The University of Arizona
The University of Arizona School of Journalism

SCHOOL OF JOURNALISM

University of Arizona Department of Journalism

Journalism historian offers colloquium on radical press

Linda Lumsden, an assistant professor of journalism, will discuss her research on anarchist and socialist newspapers and magazines in the decade before World War I at a journalism research colloquium at 4 p.m. Thursday, March 26, in Marshall Building Room 341. The talk, "‘Striking Images’: Visual Rhetoric of the Radical Press, 1908-1918," is free and open to all.

Anarchist and socialist periodicals opposed capitalism and the rise of the corporate state. A key element of their protest was the use of imagery to telegraph their views on a range of social issues: labor, politics, gender, race, free speech, and war. Crude but powerful, radical cartoons provoked the government to try to imprison at least one artist.

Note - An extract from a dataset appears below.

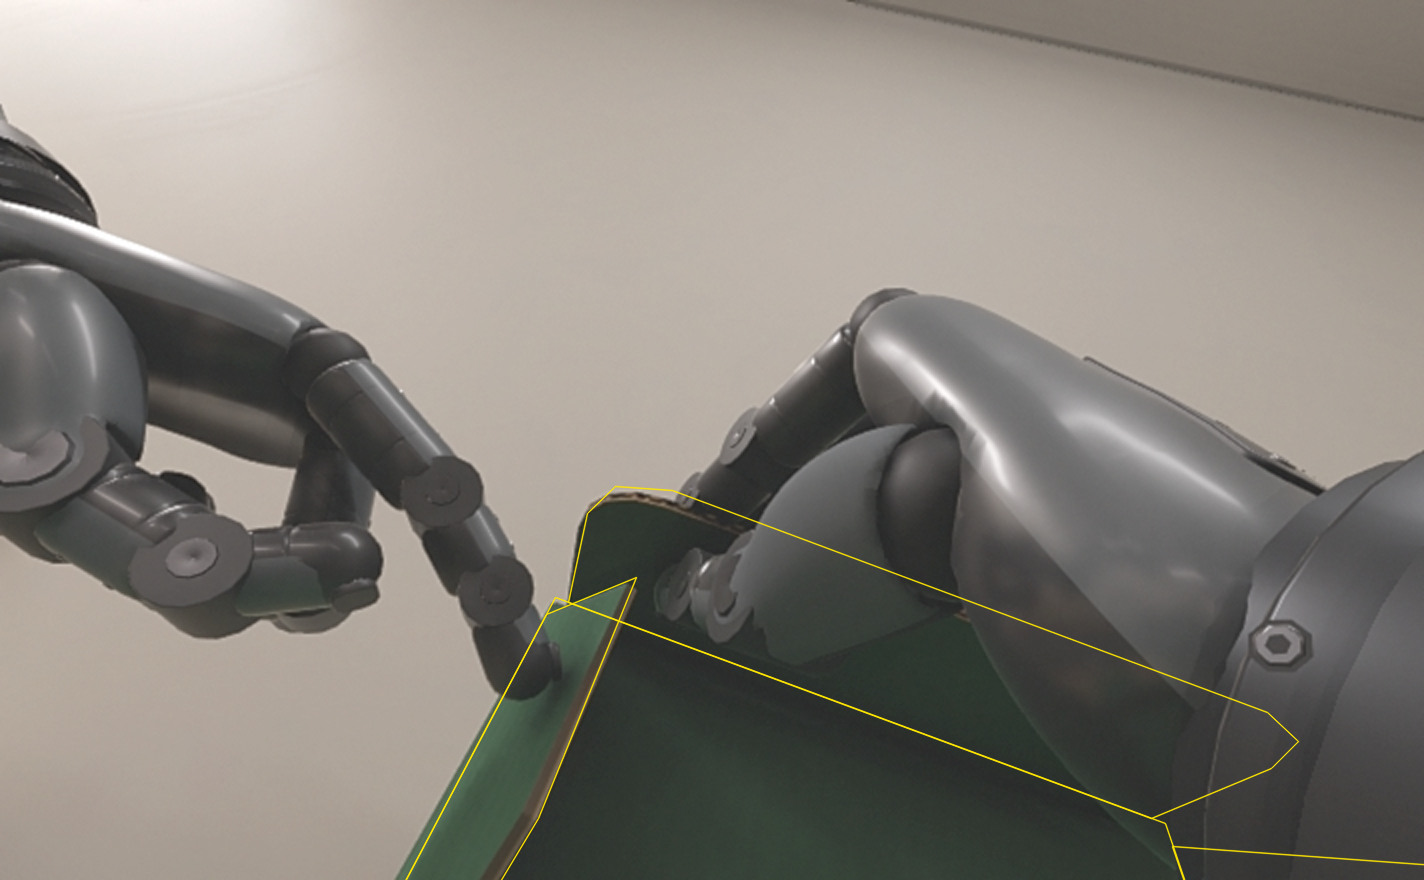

The visual rhetoric of publications like The Blast, The Masses and Mother Earth offered a social critique that remains relevant in the face of today’s global economic crisis. Join Professor Lumsden for an exploration of this early mass media imagery in the School of Journalism’s first colloquium. Her research builds on her two books on the suffrage movement in the 1910s. She holds a Ph.D. from The University of North Carolina at Chapel Hill and a master’s degree in magazines from Syracuse University.